Cardiovascular disease (CVD) is one of the leading causes of death throughout the world. The World Health Organization (WHO) has predicted that the global prevalence of CVD will reach 24 million by 2030 [1]. There is increasing evidence that dietary patterns, certain foods, and food constituents have the potential to benefit CVD prevention through a variety of mechanisms. Total cholesterol (TC) and triglycerides (TG) have featured as important indicators of CVD risk for use in serum [25]. Recent data have demonstrated that abnormalities in the metabolism of lipoproteins and apolipoproteins are also responsible for an increased risk of CVDs, supporting the idea that they are more reliable indicator of risk than conventional serum lipid measurements [6, 7].

Chlorella is single-celled green alga that is widely marketed as a dietary supplement or incorporated into food. Animal studies demonstrated that Chlorella supplementation reduced the serum cholesterol levels under high-fat or high-cholesterol diets [810]. Small, open-label trials yielded promising results with a focus on the improvement of serum cholesterol [1113], but this effect has not been examined in randomized, placebo-controlled trials (RCTs) with a wider array of biomarkers. Chlorella is also known as a potential source of a wide spectrum of nutrients, including chlorophyll, carotenoids, minerals, vitamins, and long-chain polyunsaturated fatty acids [14]. Especially, omega-3 fatty acid and carotenoids have received considerable interests due to their roles in the prevention of chronic diseases and maintaining good health. Many investigators have demonstrated the importance of omega-3 fatty acid for reduction in serum triglyceride concentration [15, 16]. The health benefits of carotenoids have been ascribed, in part, to antioxidant scavenging singlet molecular oxygen and peroxyl radicals [17]. Lutein, the most abundant carotenoid in Chlorella, together with zeaxanthin have been shown to be associated with eye health and function [18]. Beta-carotene are known to be inversely related to the risk of CVDs and certain cancers [19]. Alpha and β-carotene have the added advantage of being able to convert to vitamin A, which is involved in developing and preventing chronic diseases [20]. As for the relationship between carotenoids and cholesterol, most studies have been investigated with respect to the effects of the single carotenoid compound on membrane mechanics [21], intestinal absorption [22] and incorporation into liposomes [23]. To the best of our knowledge, there is no study where the carotenoid in Chlorella has been related to the cholesterol metabolism in humans.

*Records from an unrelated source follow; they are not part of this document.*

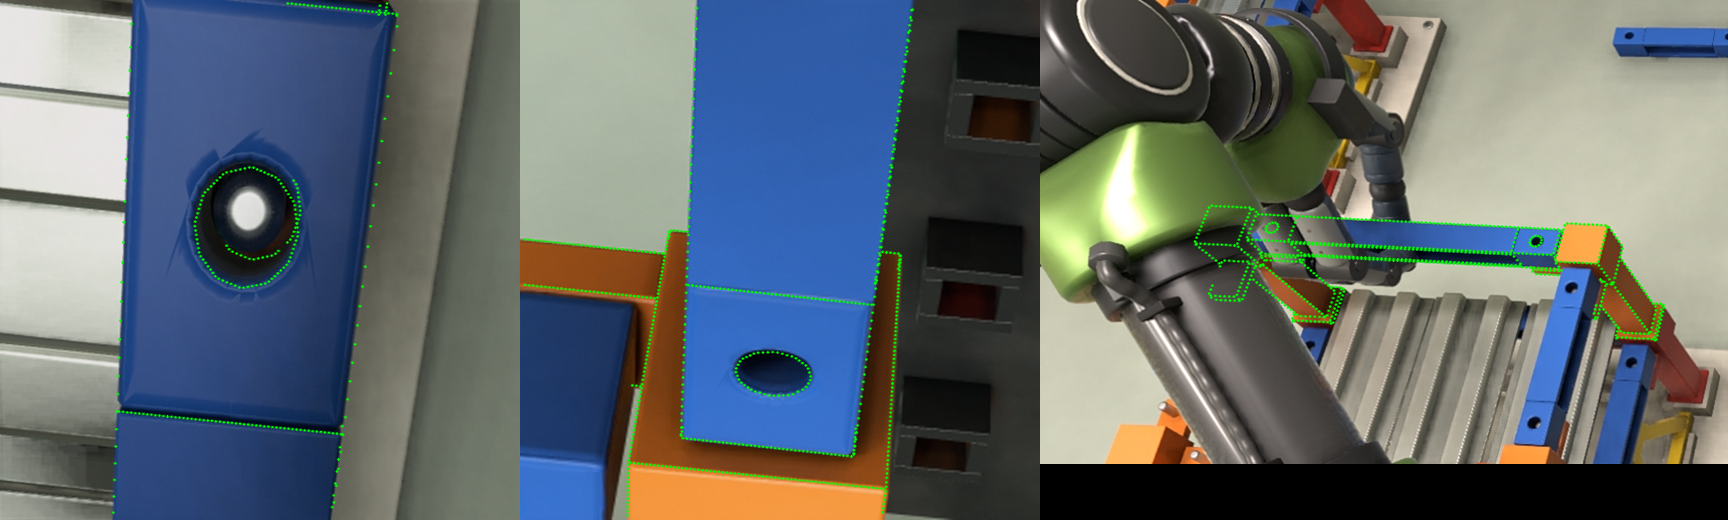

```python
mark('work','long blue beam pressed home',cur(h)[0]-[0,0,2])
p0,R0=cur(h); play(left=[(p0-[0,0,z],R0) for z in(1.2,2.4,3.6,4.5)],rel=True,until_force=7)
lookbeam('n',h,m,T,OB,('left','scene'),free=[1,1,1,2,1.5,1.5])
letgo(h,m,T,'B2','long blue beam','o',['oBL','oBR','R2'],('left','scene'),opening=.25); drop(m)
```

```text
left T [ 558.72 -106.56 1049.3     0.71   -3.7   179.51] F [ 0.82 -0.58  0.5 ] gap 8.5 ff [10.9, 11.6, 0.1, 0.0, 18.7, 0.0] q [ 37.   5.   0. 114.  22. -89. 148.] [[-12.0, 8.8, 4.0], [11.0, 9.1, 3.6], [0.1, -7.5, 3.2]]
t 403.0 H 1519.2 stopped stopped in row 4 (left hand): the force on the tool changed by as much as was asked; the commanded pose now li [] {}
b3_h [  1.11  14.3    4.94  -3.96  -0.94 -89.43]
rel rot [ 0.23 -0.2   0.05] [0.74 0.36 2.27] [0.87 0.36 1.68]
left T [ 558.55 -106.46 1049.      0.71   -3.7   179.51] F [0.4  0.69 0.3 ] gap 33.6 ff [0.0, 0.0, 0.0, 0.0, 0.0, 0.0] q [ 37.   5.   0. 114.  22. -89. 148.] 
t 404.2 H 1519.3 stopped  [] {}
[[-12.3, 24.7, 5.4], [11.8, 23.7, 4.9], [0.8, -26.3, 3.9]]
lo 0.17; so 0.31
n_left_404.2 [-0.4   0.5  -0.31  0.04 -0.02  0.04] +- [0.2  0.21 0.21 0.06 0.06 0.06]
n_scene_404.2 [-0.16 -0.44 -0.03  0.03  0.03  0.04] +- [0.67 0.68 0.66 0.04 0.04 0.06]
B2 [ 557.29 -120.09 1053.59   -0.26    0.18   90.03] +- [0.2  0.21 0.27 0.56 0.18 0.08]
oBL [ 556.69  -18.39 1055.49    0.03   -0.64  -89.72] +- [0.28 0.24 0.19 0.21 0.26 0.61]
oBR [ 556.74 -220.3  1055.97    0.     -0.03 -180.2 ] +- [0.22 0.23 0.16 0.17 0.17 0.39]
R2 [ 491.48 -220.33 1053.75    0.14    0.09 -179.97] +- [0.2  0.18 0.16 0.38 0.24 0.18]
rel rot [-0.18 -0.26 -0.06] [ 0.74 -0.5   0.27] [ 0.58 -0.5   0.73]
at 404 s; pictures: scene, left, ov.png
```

We, therefore, designed a double-blinded RCT to test the hypothesis that a daily intake of Chlorella supplement improves serum lipid profile, which may be attributed to enhancement of serum carotenoids. To this end, we assessed serum TC, TG, lipoproteins, apolipoproteins and carotenoids (lutein/zeaxanthin, α-carotene and β-carotene) in subjects with mild hypercholesterolemia after daily intake of Chlorella supplement for 4 weeks. Moreover, we evaluated the relations between changes in serum lipids and changes in serum carotenoids.

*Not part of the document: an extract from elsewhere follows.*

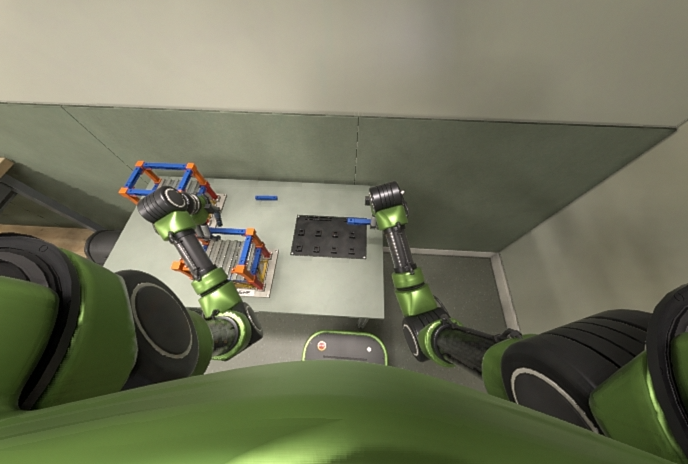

One hundred twenty six subjects (>20 years old) were recruited from the CHA Medical Center (Bundang, Gyeonggi-do, Korea). To be eligible, subjects were required to have a serum TC level between 5.18 and 6.48 mmol/L (mild hypercholesterolemia) at the screening visit. Exclusion criteria were: the consumption of medications and/or dietary supplements that affect lipid metabolisms; pregnancy or lactation; known hypersensitivity to the study product; the presence of familial hypercholesterolemia, CVD, hypertensions, diabetes mellitus, hepatic diseases, kidney diseases, thyroid diseases or other systemic diseases. The study protocol was approved by the Institutional Review Boards of CHA Medical Center and Ewha Womans University (Seoul, Korea).

Test samples

Tablets composed of Chlorella (Chlorella vulgaris) powder or lactose powder (color-matched placebo) provided by Daesang Corp. (Seoul, Korea) were used in this trial. The Chlorella tablet (650 mg) contained 416 mg of Chlorella powder with the following nutritional composition (per 100 g): 5.4 g moisture, 60.6 g protein, 3.7 g total carbohydrates, 12.8 g total lipids, 13.0 g dietary fiber, 4.5 g ash, 58,900 IU vitamin A, 74 mg vitamin C, 22.8 mg vitamin E, and 2.4 g chlorophylls [10]. The carotenoid content of Chlorella powder was determined in our laboratory by using a high-performance liquid chromatography (HPLC) method [24] and the results are as follows (per 100 g): 260 mg lutein, 5 mg zeaxanthin, 24 mg α-carotene, and 17 mg β-carotene.

Study design

After initial screening and the following 2-week lead-in phase, 68 eligible subjects (44 female and 19 male) were randomized into either Chlorella or placebo in a double-blinded fashion. The participants were advised to maintain their usual level of activity and diet, but to avoid certain high-cholesterol and high-carotenoid foods during the lead-in and the intervention days. They were also advised to take 4 tablets of test sample with water immediately after each meal, a total of 12 tablets (5 g as Chlorella powder) a day, for 4 weeks. To monitor the subjects’ dietary compliances and assess their nutrient intake, three-day food diaries (including two weekdays and one weekend day) were completed at the beginning and end of the study. Energy and nutrient intakes were calculated using a computer-aided nutritional analysis program (CAN-pro 3.0, Korean Nutrition Society, Seoul, Korea).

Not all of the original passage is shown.